Stephen Bannon (foto Ansa)

Stephen Bannon (foto Ansa)

NEW YORK – Donald Trump ha licenziato il suo stratega Stephen Bannon. La prima a rivelarlo è stata Maggie Haberman, giornalista del New York Times. La notizia è stata poi confermata dalla Casa Bianca: “Il capo dello staff John Kelly e Steve Bannon hanno concordato insieme che oggi sarà l’ultimo giorno di Steve. Siamo grati per il suo servizio e gli auguriamo il meglio”. Dopo i fatti di Charlottesville, in una intervista alla rivista progressista The American Prospect, Bannon  aveva definito “un branco di clown” i suprematisti bianchi, sui quali aveva costruito la vittoriosa campagna elettorale del presidente.

Secondo una fonte vicina a Bannon, la decisione di lasciare la Casa Bianca sarebbe stata presa dallo stesso capo stratega: il 7 agosto avrebbe presentato le dimissioni, che dovevano essere annunciate all’inizio di questa settimana, ma sarebbero state rimandate a causa degli scontri di Charlottesville, in cui ha perso la vita una manifestante. Proprio durante la conferenza stampa successiva al corteo dei suprematisti bianchi, Trump era stato tiepido nel difendere l’ex direttore del sito bibbia della destra alternativa Breitbart, accusato di aver dato un palcoscenico nazionale ai suprematisti bianchi, lasciando intendere che il posto del suo braccio destro stava davvero cominciando a traballare.

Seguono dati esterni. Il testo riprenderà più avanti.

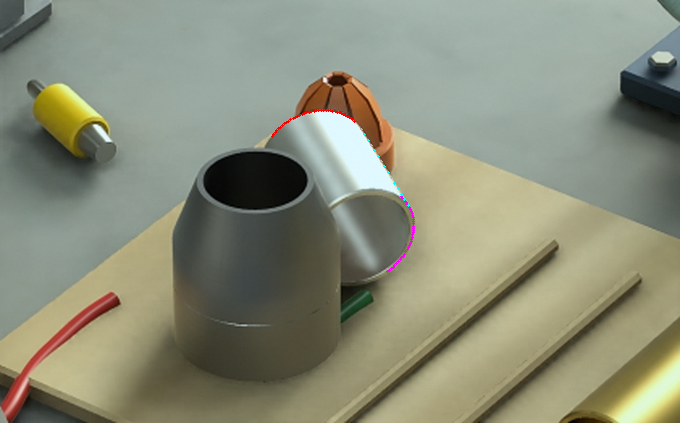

Il controverso stratega legato agli ambienti dell’estrema destra, è arrivata nel bel mezzo della bufera che sta travolgendo il presidente americano, accusato di un atteggiamento troppo accondiscendente verso gruppi razzisti e anti-semiti come il Kkk, i neo-nazisti e i suprematisti bianchi.

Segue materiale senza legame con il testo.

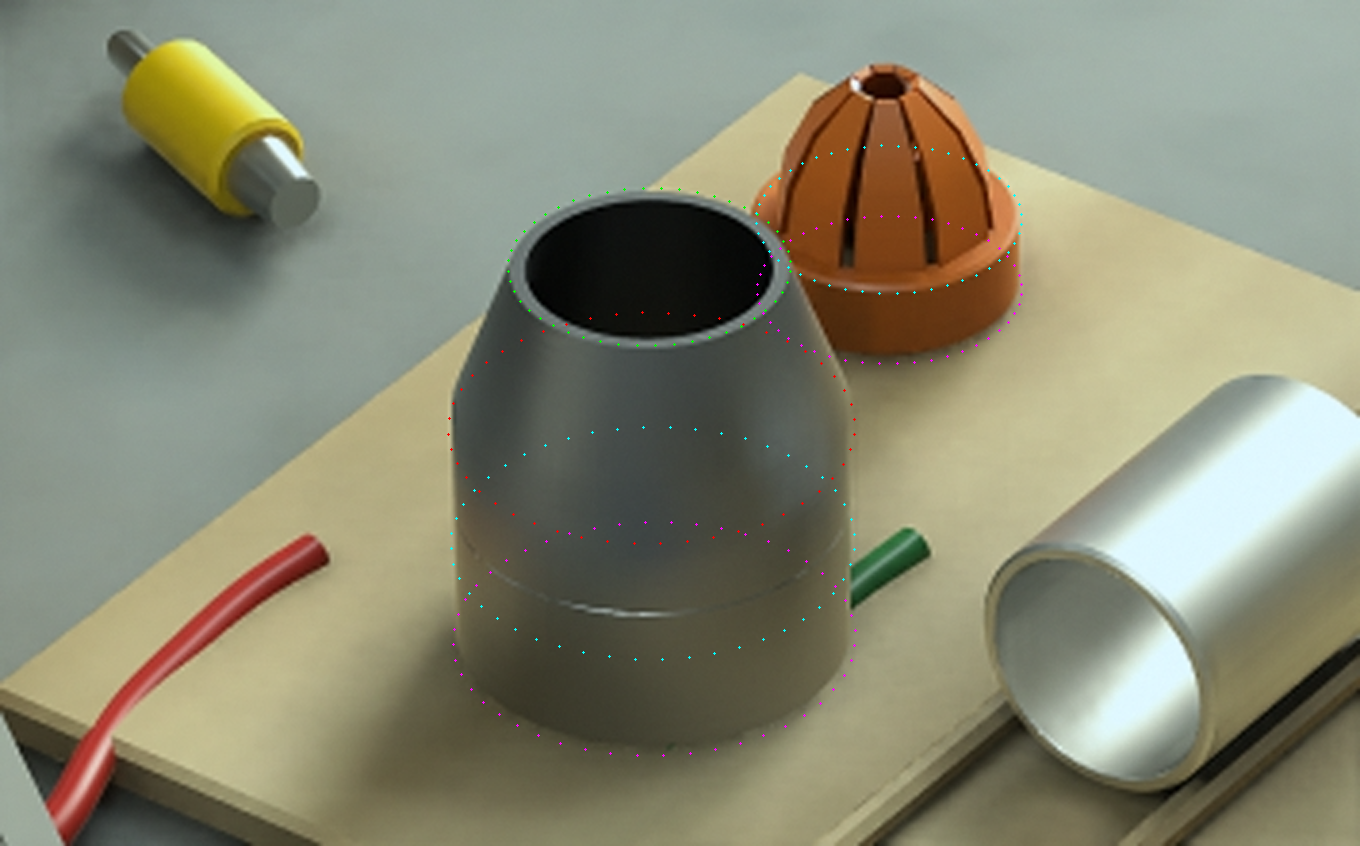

Ma a far infuriare il tycoon – secondo i retroscena dei media – sarebbe stata in realtà l’intervista in cui due giorni fa Bannon lo ha palesemente contraddetto sulla Corea del Nord, affermando che “non esiste nessuna soluzione militare alla crisi”.

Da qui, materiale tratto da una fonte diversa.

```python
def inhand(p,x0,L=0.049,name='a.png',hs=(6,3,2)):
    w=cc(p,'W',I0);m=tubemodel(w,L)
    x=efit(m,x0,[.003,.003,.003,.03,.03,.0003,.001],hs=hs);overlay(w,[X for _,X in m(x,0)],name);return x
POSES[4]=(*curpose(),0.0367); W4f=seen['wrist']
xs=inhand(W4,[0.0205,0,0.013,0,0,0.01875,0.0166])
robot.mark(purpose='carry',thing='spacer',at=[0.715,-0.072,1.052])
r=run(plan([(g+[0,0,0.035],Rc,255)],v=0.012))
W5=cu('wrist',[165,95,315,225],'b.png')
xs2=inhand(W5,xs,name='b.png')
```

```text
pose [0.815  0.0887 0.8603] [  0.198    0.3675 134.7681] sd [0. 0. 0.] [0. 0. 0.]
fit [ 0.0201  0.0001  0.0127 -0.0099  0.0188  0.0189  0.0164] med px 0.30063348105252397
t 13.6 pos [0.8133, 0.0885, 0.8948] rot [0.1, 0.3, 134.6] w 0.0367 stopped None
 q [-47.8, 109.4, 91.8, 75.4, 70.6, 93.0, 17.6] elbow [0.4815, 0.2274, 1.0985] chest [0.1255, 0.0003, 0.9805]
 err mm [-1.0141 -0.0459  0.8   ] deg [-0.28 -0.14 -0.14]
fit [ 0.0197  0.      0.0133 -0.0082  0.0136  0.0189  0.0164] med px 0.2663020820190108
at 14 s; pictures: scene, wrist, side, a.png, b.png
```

Grande imbarazzo, con il segretario di stato Rex Tillerson e il capo del Pentagono James Mattis costretti a correggere il tiro, e a ribadire con forza come gli Usa siano più che pronti ad un’azione di forza se il regime di Pyongyang dovesse insistere con le sue provocazioni.

Ma le urla rabbiose di Trump, nella sua residenza estiva in New Jersey, avevano già fatto capire a tutti che le ore di Bannon erano contate. Si chiude così una parabola che ha visto il responsabile della rivista ultraconservatrice Breitbart catapultato nello Studio Ovale come uno dei principali consiglieri del presidente americano. Il tutto in virtù di un forte legame di amicizia e di complicità col tycoon. Una scelta però mai digerita dal partito repubblicano e all’interno dello stesso staff presidenziale.